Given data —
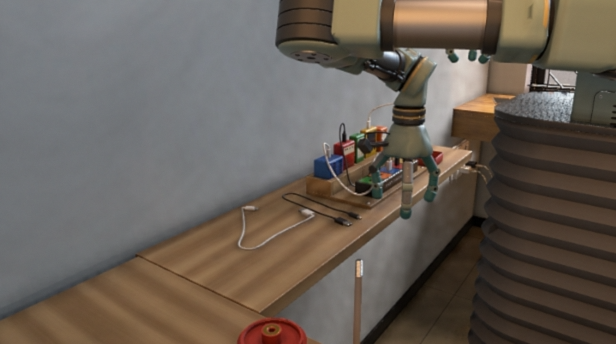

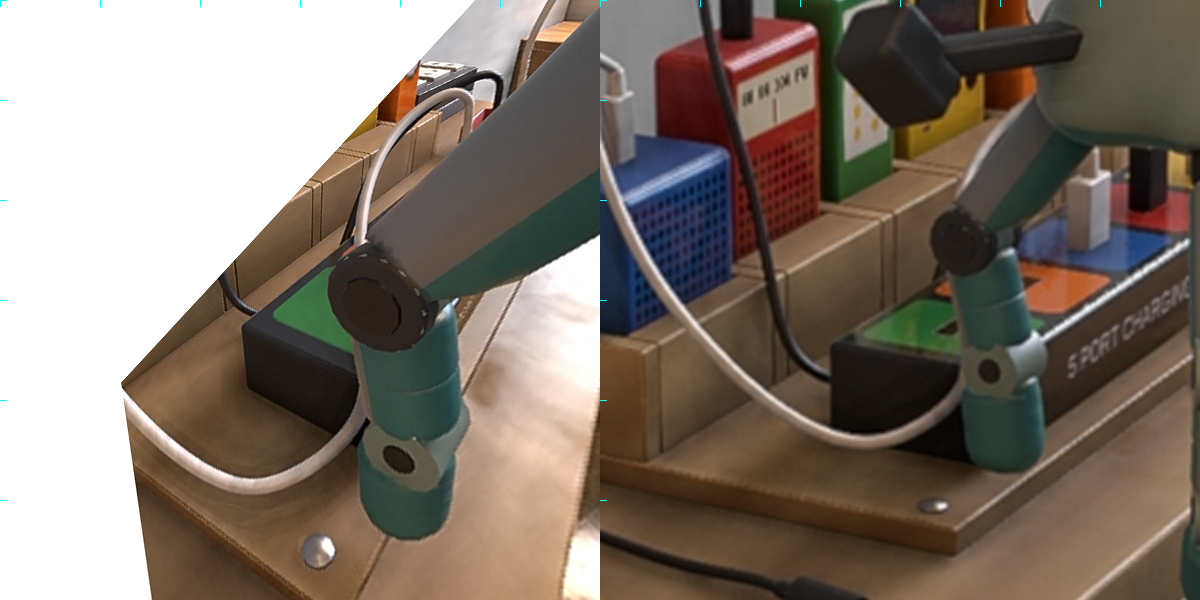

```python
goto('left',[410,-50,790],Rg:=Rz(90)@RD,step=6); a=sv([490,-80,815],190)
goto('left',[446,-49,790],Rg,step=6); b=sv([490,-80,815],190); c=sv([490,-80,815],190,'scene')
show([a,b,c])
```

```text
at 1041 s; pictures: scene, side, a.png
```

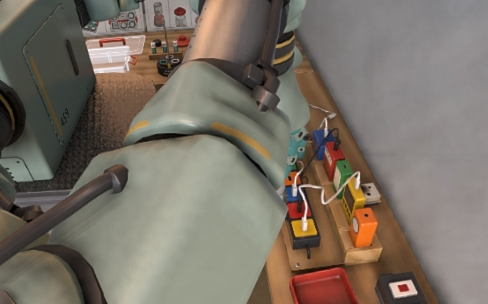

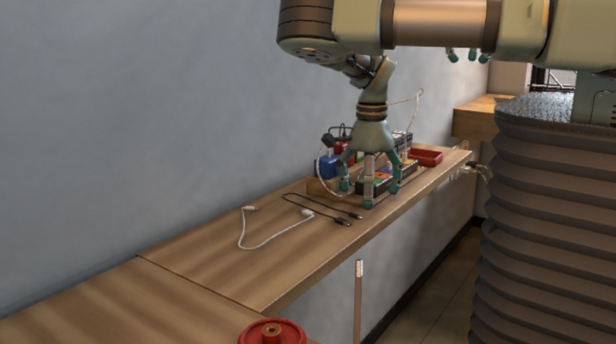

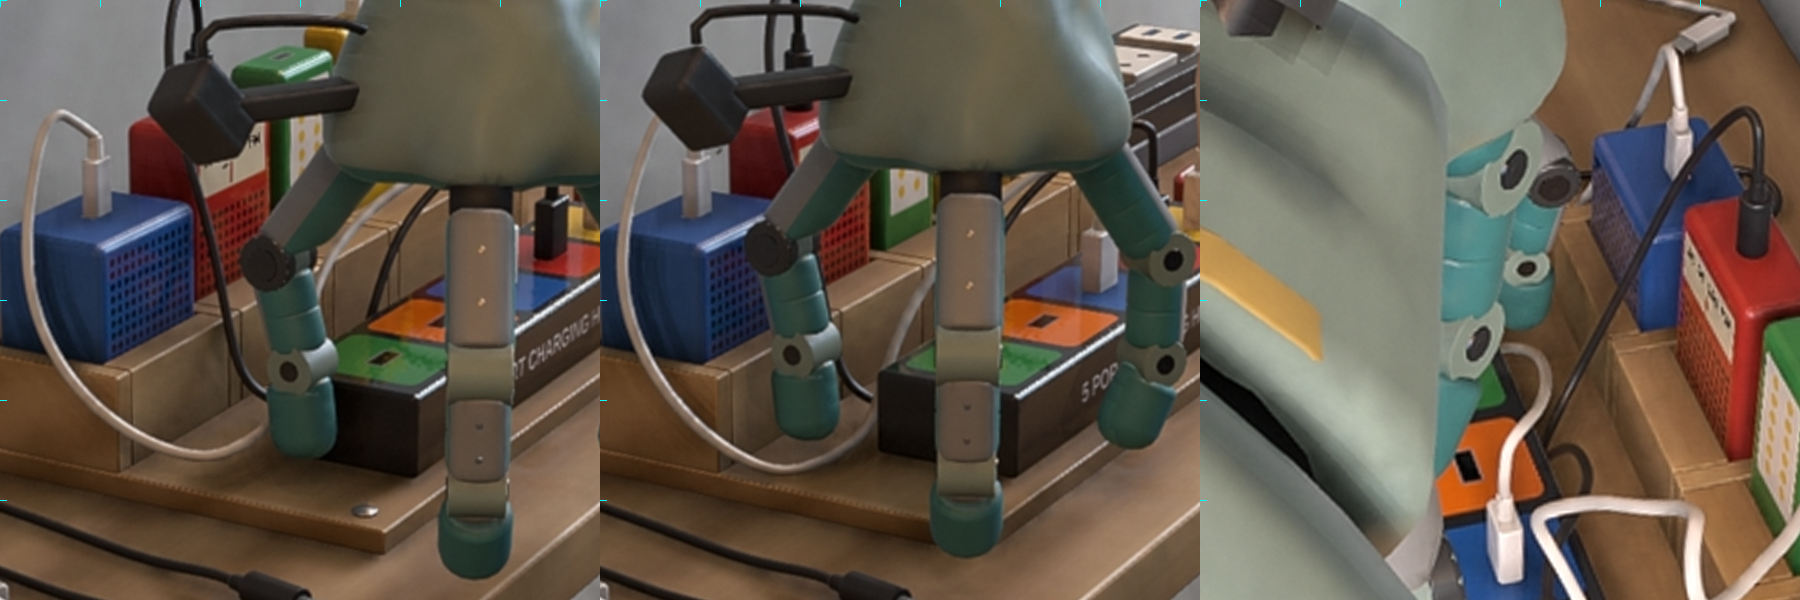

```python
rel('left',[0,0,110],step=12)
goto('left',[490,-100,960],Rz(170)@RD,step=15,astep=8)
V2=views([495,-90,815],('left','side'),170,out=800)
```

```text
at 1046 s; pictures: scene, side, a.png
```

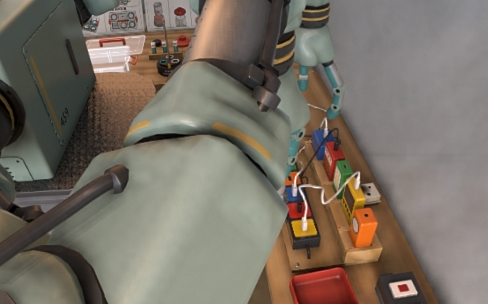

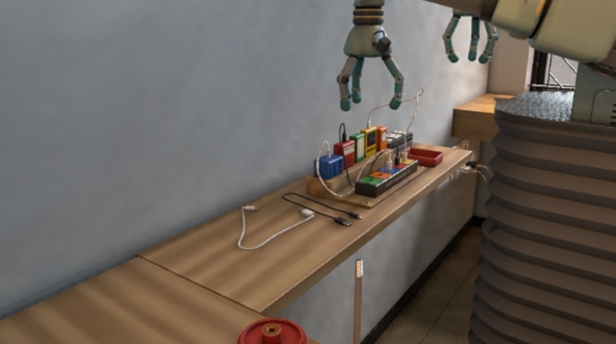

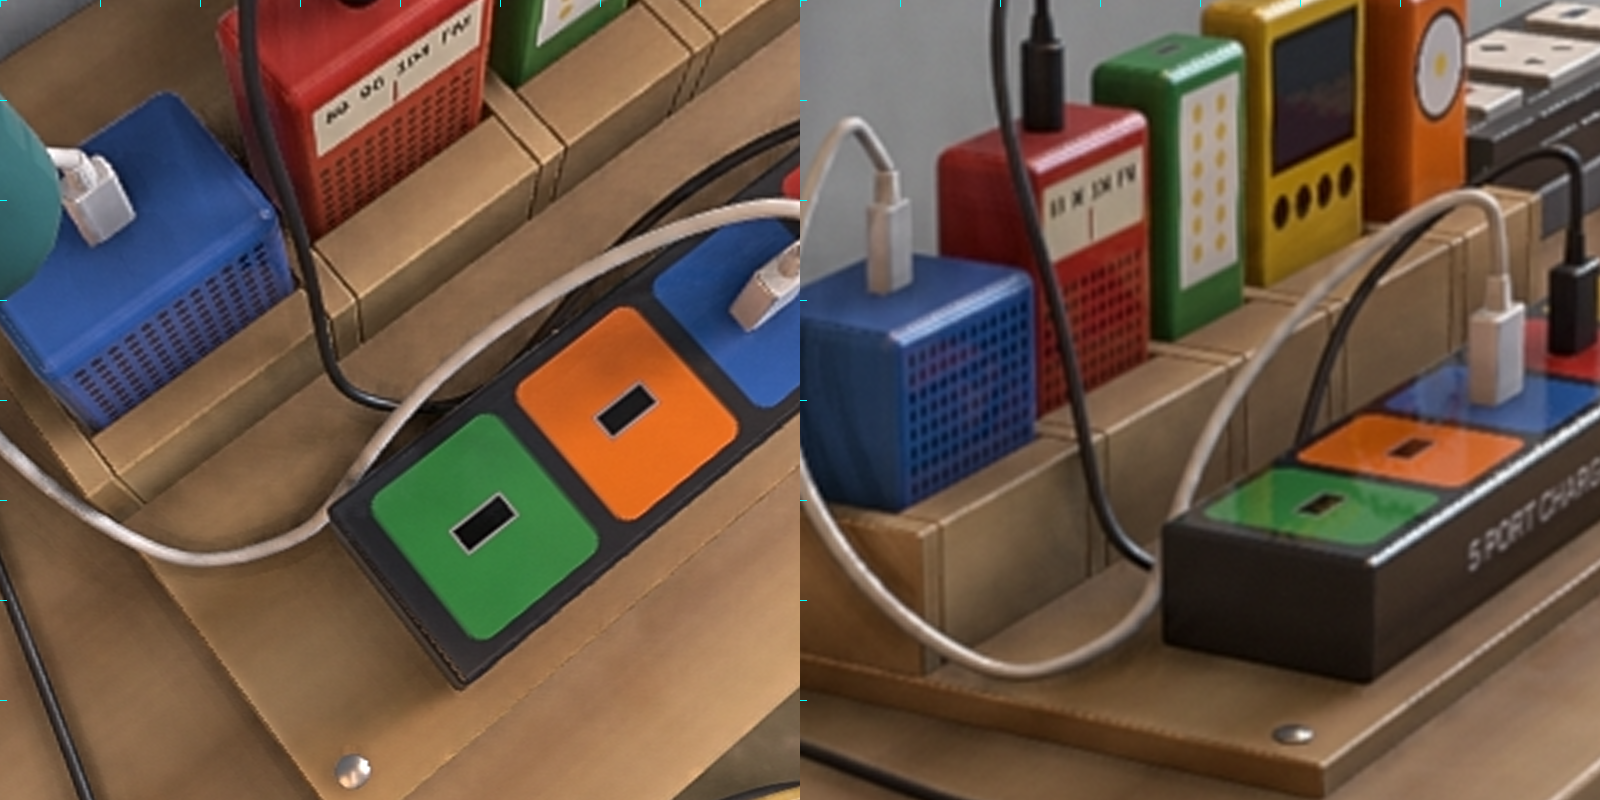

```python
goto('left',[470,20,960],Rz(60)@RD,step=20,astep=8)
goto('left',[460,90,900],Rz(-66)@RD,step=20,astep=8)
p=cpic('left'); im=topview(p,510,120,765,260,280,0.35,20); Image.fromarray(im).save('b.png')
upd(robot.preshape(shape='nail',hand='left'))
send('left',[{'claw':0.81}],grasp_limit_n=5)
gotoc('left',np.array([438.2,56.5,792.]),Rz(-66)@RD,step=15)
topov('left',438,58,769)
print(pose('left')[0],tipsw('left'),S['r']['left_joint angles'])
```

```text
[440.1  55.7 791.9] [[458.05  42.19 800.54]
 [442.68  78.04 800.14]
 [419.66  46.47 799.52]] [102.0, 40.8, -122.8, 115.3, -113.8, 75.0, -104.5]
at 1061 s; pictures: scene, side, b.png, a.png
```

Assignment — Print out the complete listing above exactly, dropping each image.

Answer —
```python
goto('left',[410,-50,790],Rg:=Rz(90)@RD,step=6); a=sv([490,-80,815],190)
goto('left',[446,-49,790],Rg,step=6); b=sv([490,-80,815],190); c=sv([490,-80,815],190,'scene')
show([a,b,c])
```

```text
at 1041 s; pictures: scene, side, a.png
```




```python
rel('left',[0,0,110],step=12)
goto('left',[490,-100,960],Rz(170)@RD,step=15,astep=8)
V2=views([495,-90,815],('left','side'),170,out=800)
```

```text
at 1046 s; pictures: scene, side, a.png
```




```python
goto('left',[470,20,960],Rz(60)@RD,step=20,astep=8)
goto('left',[460,90,900],Rz(-66)@RD,step=20,astep=8)
p=cpic('left'); im=topview(p,510,120,765,260,280,0.35,20); Image.fromarray(im).save('b.png')
upd(robot.preshape(shape='nail',hand='left'))
send('left',[{'claw':0.81}],grasp_limit_n=5)
gotoc('left',np.array([438.2,56.5,792.]),Rz(-66)@RD,step=15)
topov('left',438,58,769)
print(pose('left')[0],tipsw('left'),S['r']['left_joint angles'])
```

```text
[440.1  55.7 791.9] [[458.05  42.19 800.54]
 [442.68  78.04 800.14]
 [419.66  46.47 799.52]] [102.0, 40.8, -122.8, 115.3, -113.8, 75.0, -104.5]
at 1061 s; pictures: scene, side, b.png, a.png
```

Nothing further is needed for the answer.